Его тексты были невероятно стильными: короткими, точными и концентрированными.
Он был снайпером от сатиры.
Левшу он бы оставил, как сейчас говорят, в подписчиках.
Так скрупулезно кромсать собственный текст может только эталонный мастер. И сильный человек.
Ну, например, попробуйте удалить с телефона смазанные фото, которые сделал ваш маленький ребенок. Снести и забыть дебютные фото малыша, чтобы очистить память телефона от лишнего мусора.
Вот что такое сила.
А не бицепсы там, мотоциклы, трансерфинг реальности или отказ от мяса.
текст сатирика был выжимкой.
Он был Маяковским от сатиры.
Не подсовывал публике полуфабрикаты и заросший сорняками огород, из которого надо было выкорчевывать мысли.
Доставал из портфельчика и высыпал на блюдце россыпь жемчужин.
Выбирай любую: побольше, поменьше, все блестят и переливаются на солнце, отражаясь на зубах смеющейся публики.
Идеальное чувство слова и меры - вот что отличало Жванецкого от коллег. Дело было совсем не в смехе. Рассмешить много ума не надо.
Как он звал себя? «Автор». Без доли кокетства.
Сколько смирения и мудрости в этом определении. Самоотречения и даже фатализма.
Он был аскетом от сатиры.
Это был его самурайский путь, автора, - создавать тексты для людей.
Сами разберутся, как потом именовать: философ, юморист, публицист, сатирик, классик, гений.
Фанатичная саморедактура как метод творчества и жизни избавила Жванецкого от постыдного желтого шлейфа. Скандалы, разводы, драки, дележ имущества остались в произведениях. И этого было достаточно. Он умел отсекать лишнее и не увлекаться праздным. Достаточно взглянуть в листики из пухлого портфеля - они больше напоминали расстрельные списки, чем литературный текст: нагромождения правок и никакой жалости.
По мере того, как отклеивались артисты, для которых писал автор (Аркадий Райкин, Роман Карцев, Виктор Ильченко, Вадим Жук), худел и самый верный спутник автора - портфель. А вместе с ним и сам Жванецкий. Энергия букв держала сатирика на плаву в эпоху победившего стендапа и буллинг-шоу в YouTube. Юмор стал другим: приколы, пранки, жесткий стеб. Миллионы просмотров. Десятки миллионов подписчиков. Сотни миллионов рублей на счетах. Все это было мимо него.

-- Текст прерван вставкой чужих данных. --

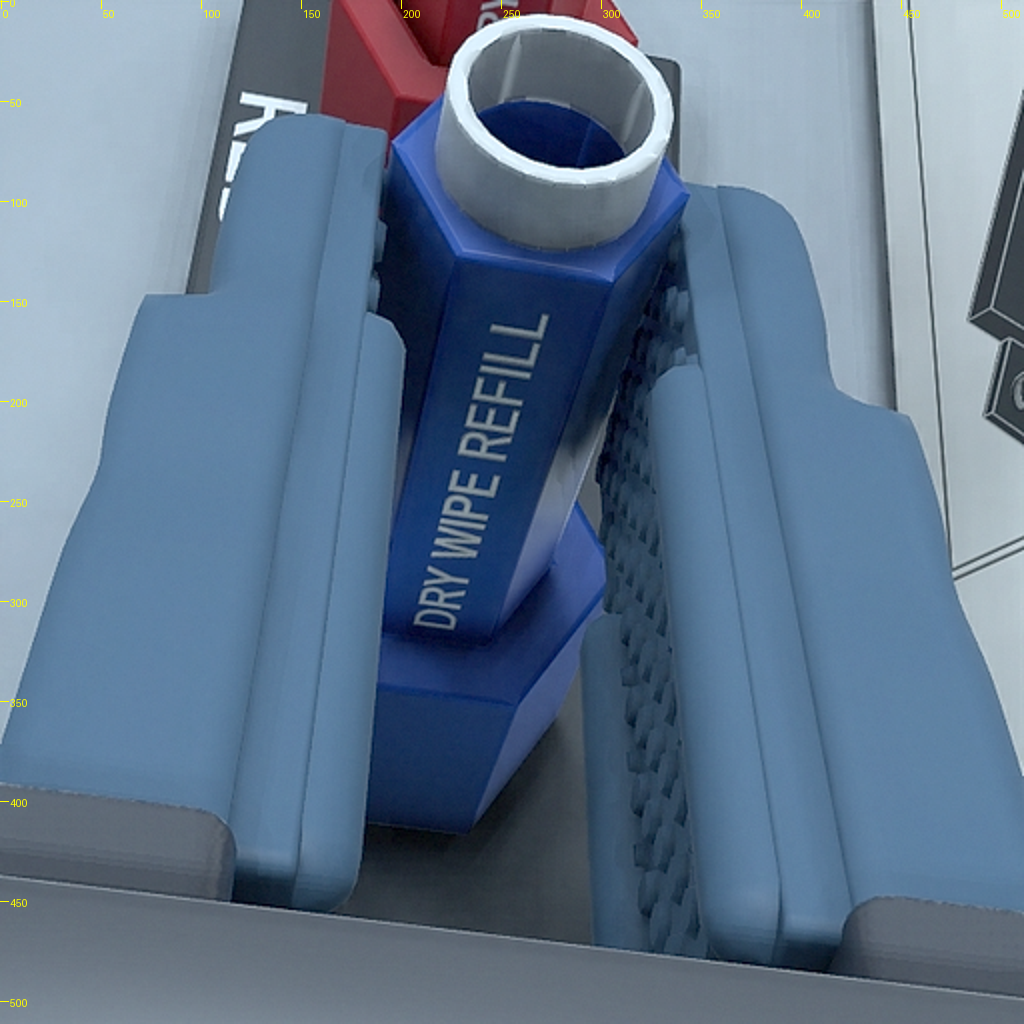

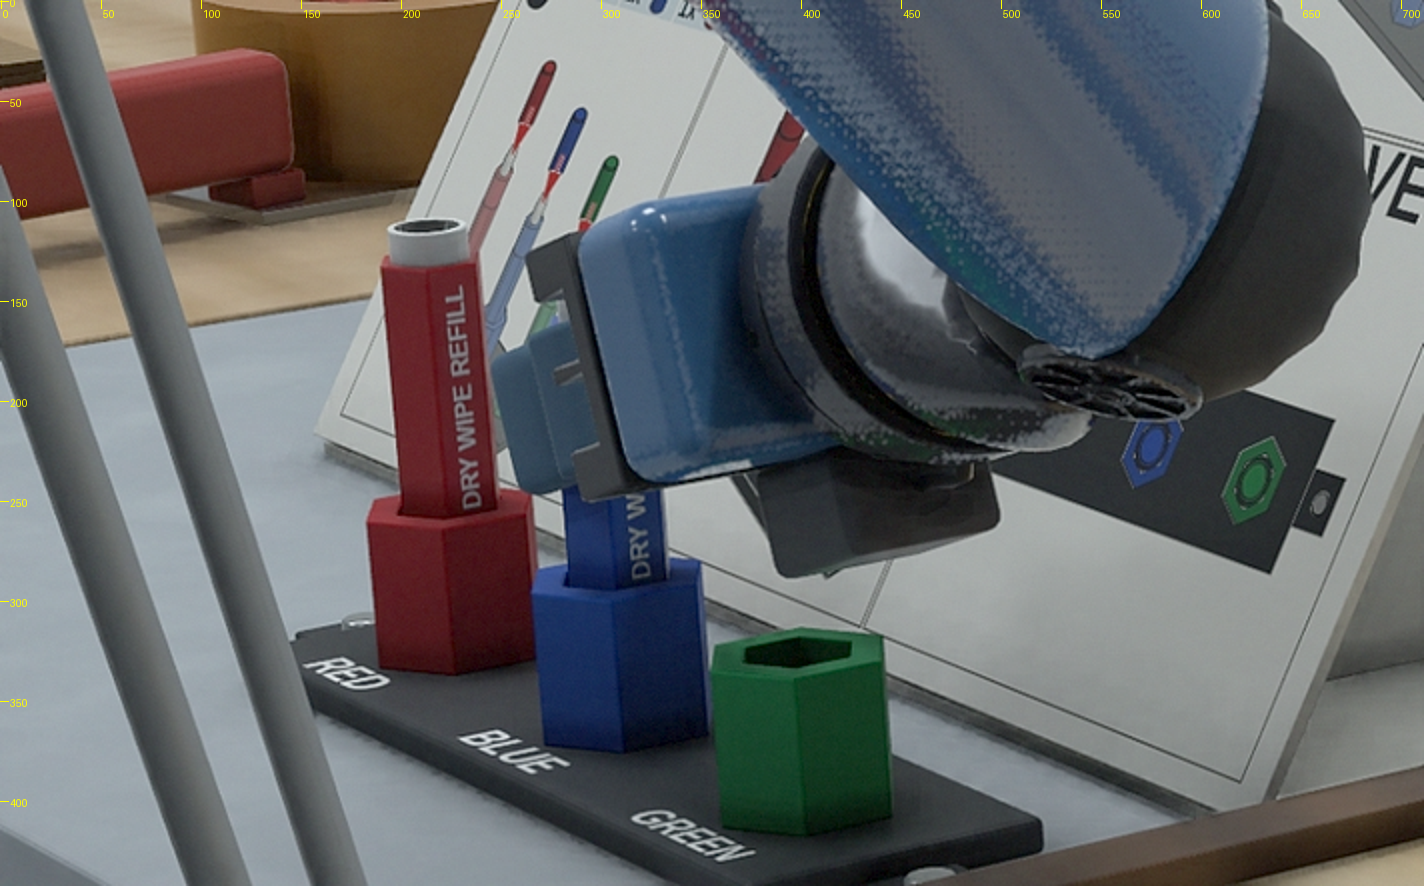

Понятно, ибо примитивно, но не принято.
Вот и философскую ночную программу «Дежурный по стране» вытеснил пассионарный Владимир Соловьев с ревущими в студии экспертами.
Старикам там не место.
Эпоха указала классику на дверь - и он достойно принял вызов. Не стал унижаться, как его возрастные коллеги по ремеслу, торгуя лицом в телешоу и на обложках глянцевых журналов.
Не тряс перед толпой секретными женами и суррогатными матерями спрятанных детей. Он отказался даже от закрытых выступлений для богатых. «Стареть нужно дома» - даже в этом объяснении нет ни толики пафоса прощания (как принято у нас на эстраде), сплошной прагматизм.
И такт. По отношению к зрителю, слушателю, человеку в ожидании зрелищ. Трясущийся сатирик, что выезжает на сцену на коляске, - боль для всех.
Мало понимать это. Жванецкий признал.
И не считал себя гением, совестью эпохи, упаси Господи, рупором правды. Каким его зачем-то хотели видеть.
«А что я обнаружил, глянув внутрь себя, - истерзанность свободой.
А крик колеблющейся интеллигенции: «Позицийку нам дайте!.. Свою позицийку!..» - меня доконал.
И я ушел в партизаны».
Приближаясь к финальному выступлению, он стал задаваться более важными вопросами. Посетил Стену
Плача, куда, согласно легенде, сунул записку: «Перезвони, я все подробно объясню».
Пришло время - и звонок раздался.
Жванецкий вышел открывать дверь уже готовым.
В очках, домашнем халате, лукаво улыбаясь, и с ветхим портфельчиком в руках.